Professor Christos Georgakis
Department of Chemical and Biological Engineering
Tufts University

 

When: Thursday, November 9, 2006
Time: 2:30 PM to 3:30 PM
Where: 1070 Duncan Hall

 

Abstract:

It is well known that the effectiveness of a chemical process is dependant both on its steady state and its dynamic characteristics. Traditional approaches address the issue in a sequential manner, by first designing the plant from the steady state point of view and addressing the dynamic characteristics and the controller design tasks after the plant is built. This often results in a substantially over-designed and sub-optimal plant with dynamic and control characteristics that are difficult to handle with simple single-input-single-output controllers.

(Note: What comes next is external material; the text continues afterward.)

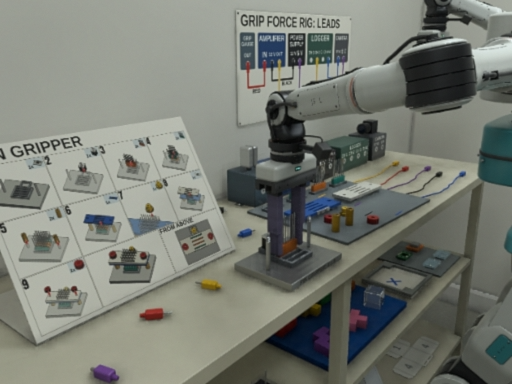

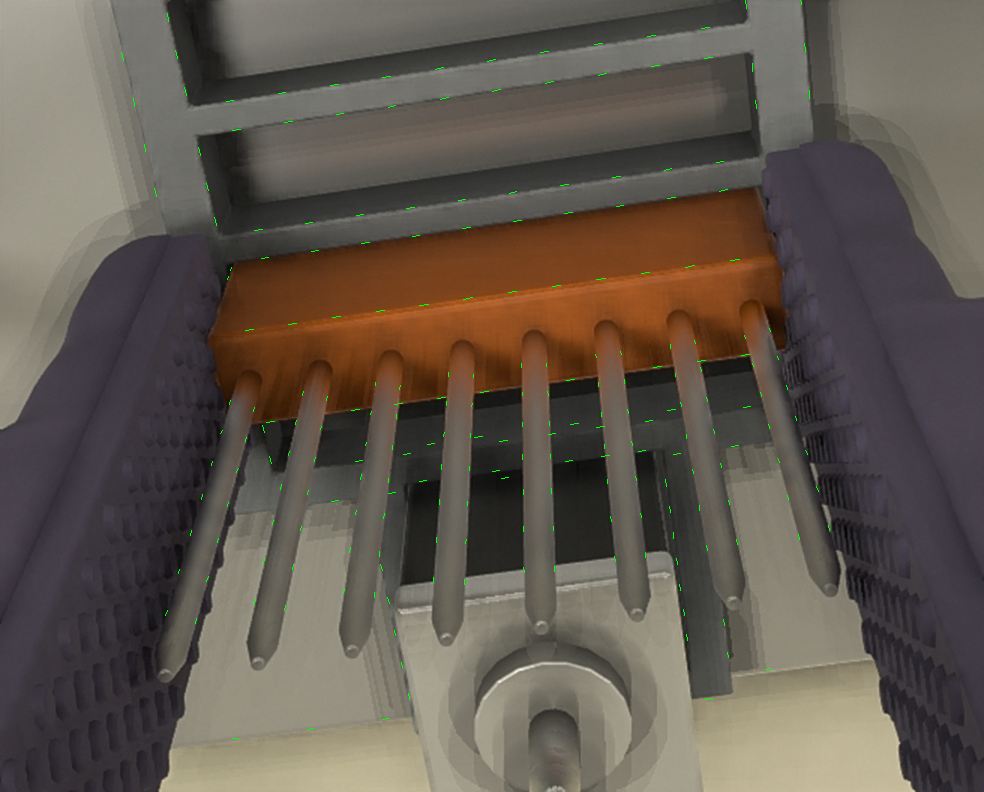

Efforts to build more optimal and less polluting processes have resulted in the introduction of a substantial number of heat integration schemes and a large number of recycle streams, making the process more complex than before by several orders of magnitude. Such processes are very difficult to operate or are totally inoperable, unless their dynamic and control characteristics are examined very early in the design phase. The need to examine the interaction between process design and control has recently started to be recognized in the literature.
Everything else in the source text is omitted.